Not to be a crazy conspiracy theorist, but what could happen if this technology was added to a bio weapon?
I would like to try it
i have friend with 3 cancers got 6mt/2yrs what to do? thanks
Check out GT Biopharma. NK cell treatment is their specialty and are achieving very successful trials with no side effects in human patients. I believe last week they had a patient who met a certain criteria and was able to undergo a bone marrow transplant. Great stuff.
I was dx with malignant MS 2008 &had hemapoetic sTem cell transplant in India in 2012 & it worked for two years, but now it’s back along with myeloma cancer and thyroid cancer due to lemtrada injections. I’m on hospice could this help me bc my own immune system is attacking my body constantly. Any advice would be appreciated.
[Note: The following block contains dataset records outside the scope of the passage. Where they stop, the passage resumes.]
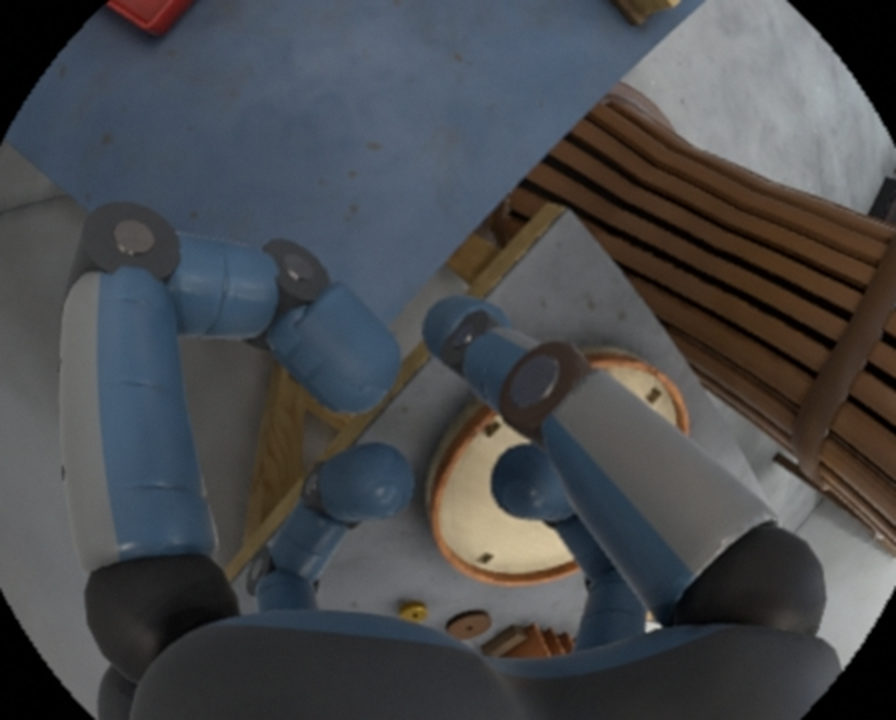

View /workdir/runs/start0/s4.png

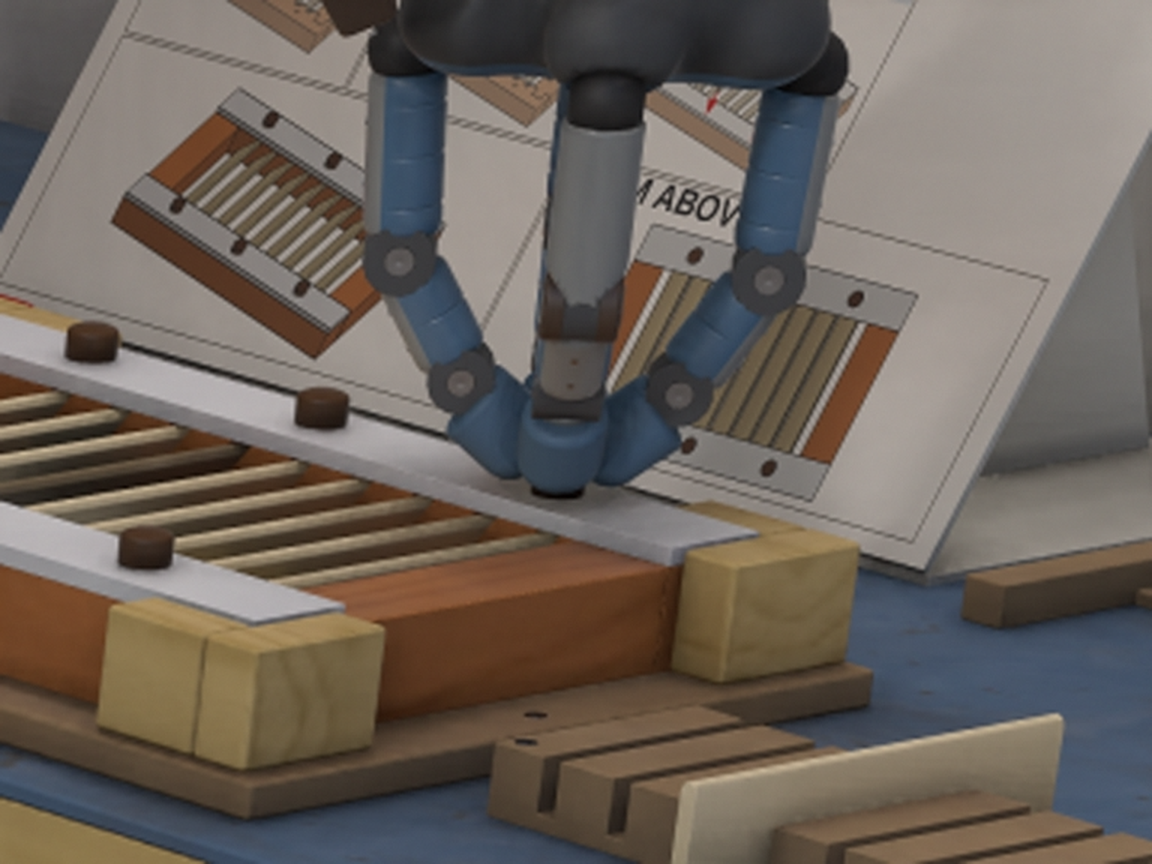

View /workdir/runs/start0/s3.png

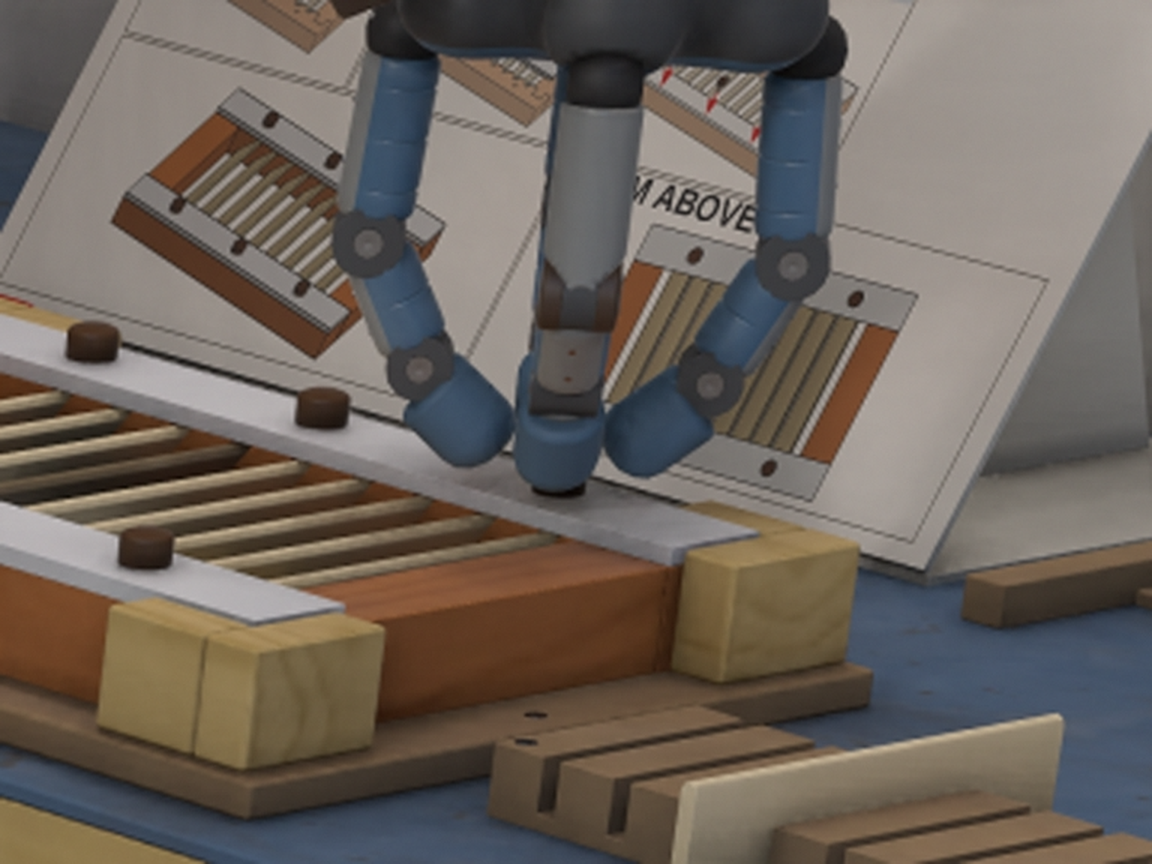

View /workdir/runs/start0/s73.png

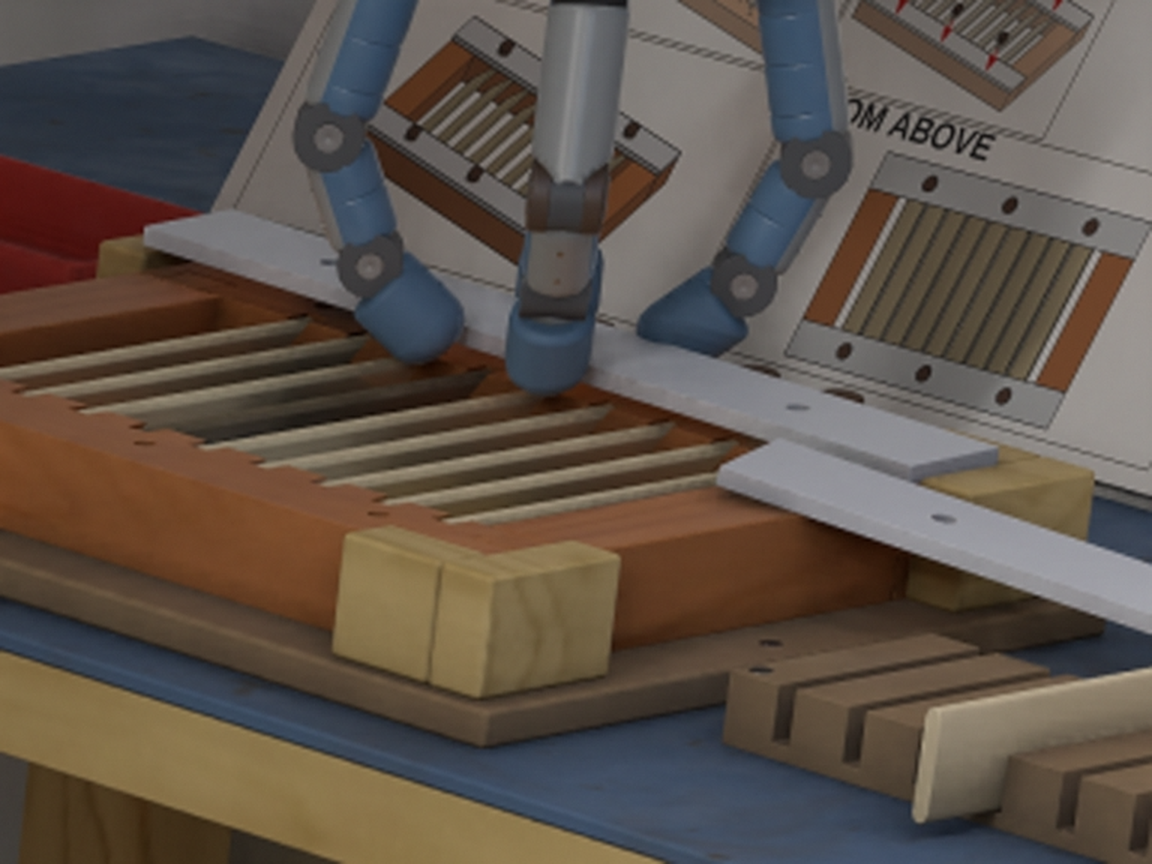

Is this stem cell killer a great idea to help adult CLL cancer patients? Has there been trial studies for the CLL cancer?
I have autoimmune hepatitis with hepatic encephalopathy since 2002. The HE appeared in 2006. I would be interested in learning more and being a volunteer if needed
Tracy, you cite two examples of cure by shark stem cells. And for only $100 an injection! I’m sure you understand that correlation does not prove causality, the first concept that young scientist wannabes learn when they begin training. Why don’t you share the source of your information so that we can examine the research. Maybe we can also learn how it is that for only $100 one can be cured of these horrible maladies.